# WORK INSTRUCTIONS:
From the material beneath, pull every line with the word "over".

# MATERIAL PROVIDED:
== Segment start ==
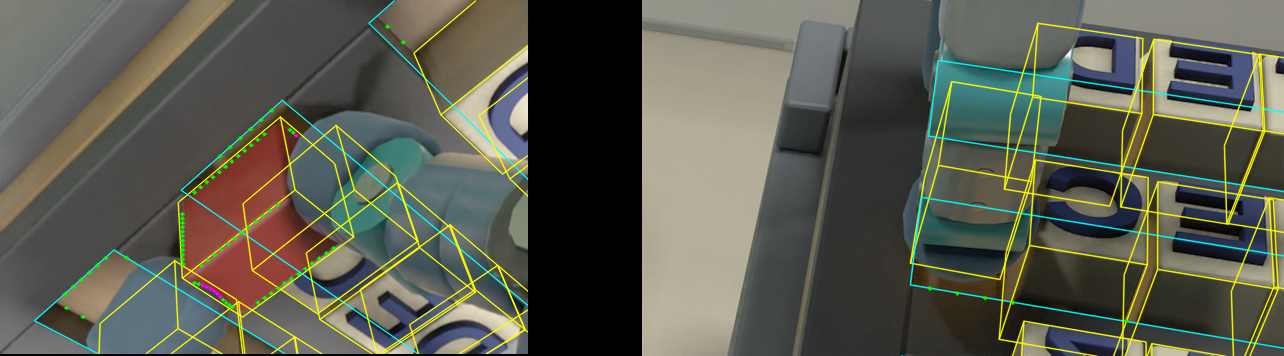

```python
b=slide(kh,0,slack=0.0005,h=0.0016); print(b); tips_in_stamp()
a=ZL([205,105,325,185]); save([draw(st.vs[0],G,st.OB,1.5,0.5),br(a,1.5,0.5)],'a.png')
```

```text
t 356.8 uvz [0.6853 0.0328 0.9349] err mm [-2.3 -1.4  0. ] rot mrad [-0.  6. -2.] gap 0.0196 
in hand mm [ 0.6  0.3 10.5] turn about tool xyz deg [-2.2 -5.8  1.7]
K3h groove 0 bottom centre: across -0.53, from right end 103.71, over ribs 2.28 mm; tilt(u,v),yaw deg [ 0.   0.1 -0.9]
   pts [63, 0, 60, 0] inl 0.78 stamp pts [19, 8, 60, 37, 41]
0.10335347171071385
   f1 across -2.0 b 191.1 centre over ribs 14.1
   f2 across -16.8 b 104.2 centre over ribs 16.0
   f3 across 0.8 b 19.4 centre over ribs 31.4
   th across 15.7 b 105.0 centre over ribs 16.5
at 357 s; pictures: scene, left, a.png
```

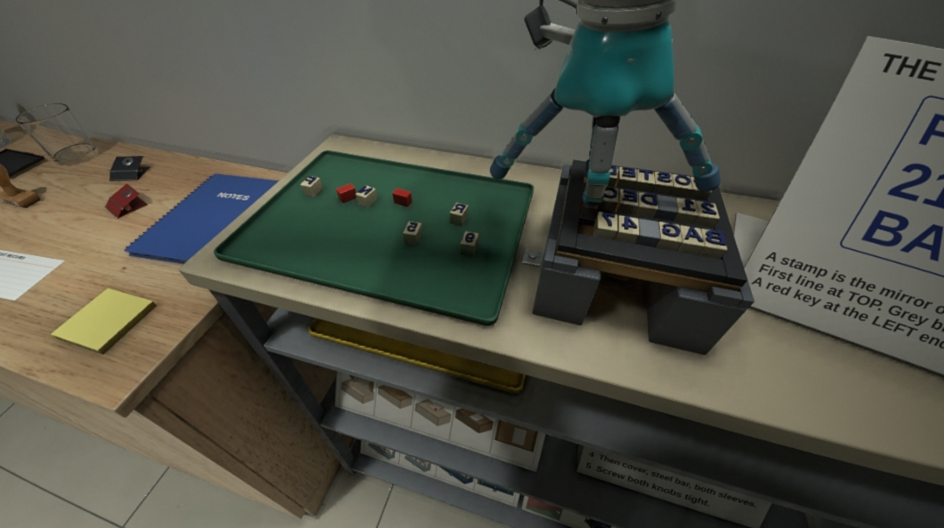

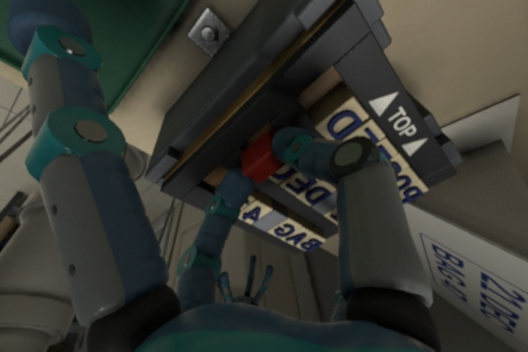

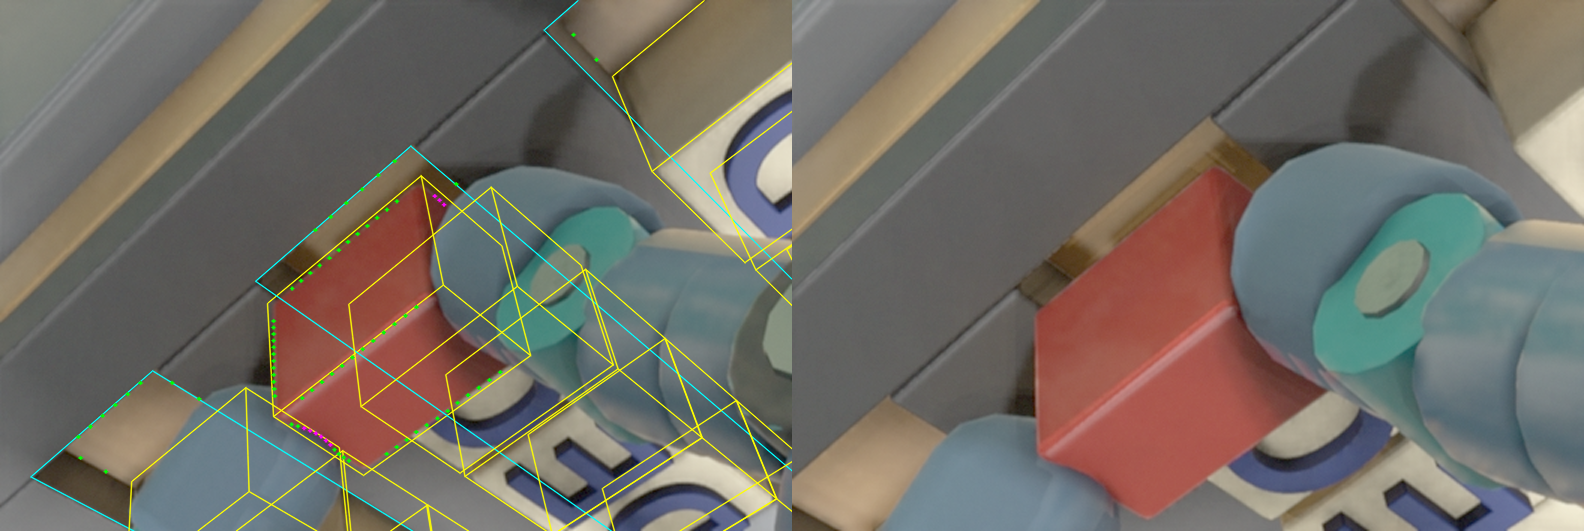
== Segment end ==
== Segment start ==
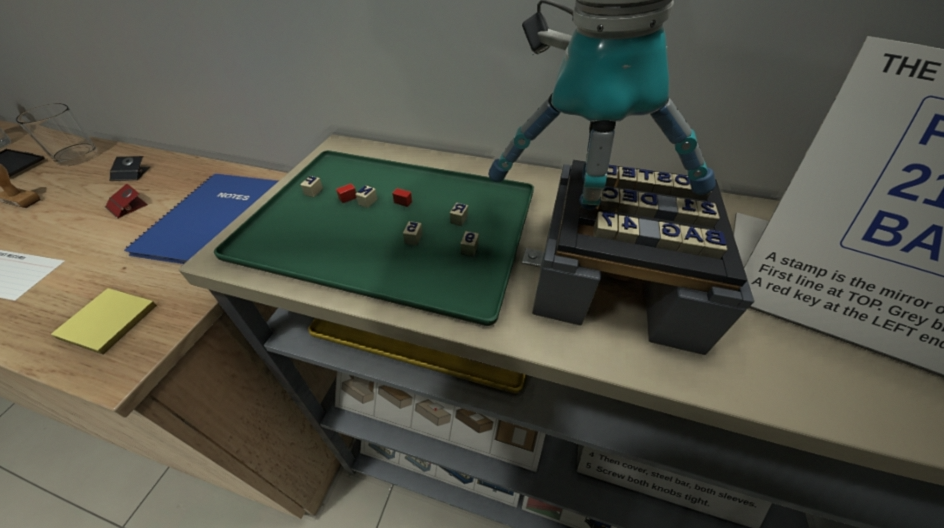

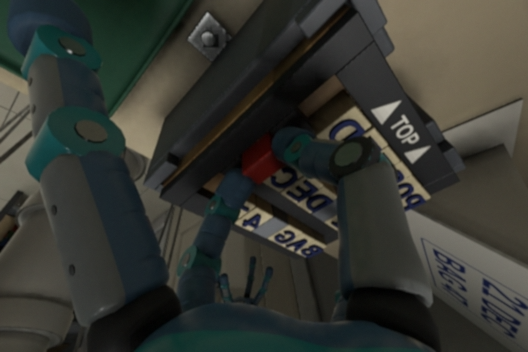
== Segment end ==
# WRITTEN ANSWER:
K3h groove 0 bottom centre: across -0.53, from right end 103.71, over ribs 2.28 mm; tilt(u,v),yaw deg [ 0.   0.1 -0.9]
   f1 across -2.0 b 191.1 centre over ribs 14.1
   f2 across -16.8 b 104.2 centre over ribs 16.0
   f3 across 0.8 b 19.4 centre over ribs 31.4
   th across 15.7 b 105.0 centre over ribs 16.5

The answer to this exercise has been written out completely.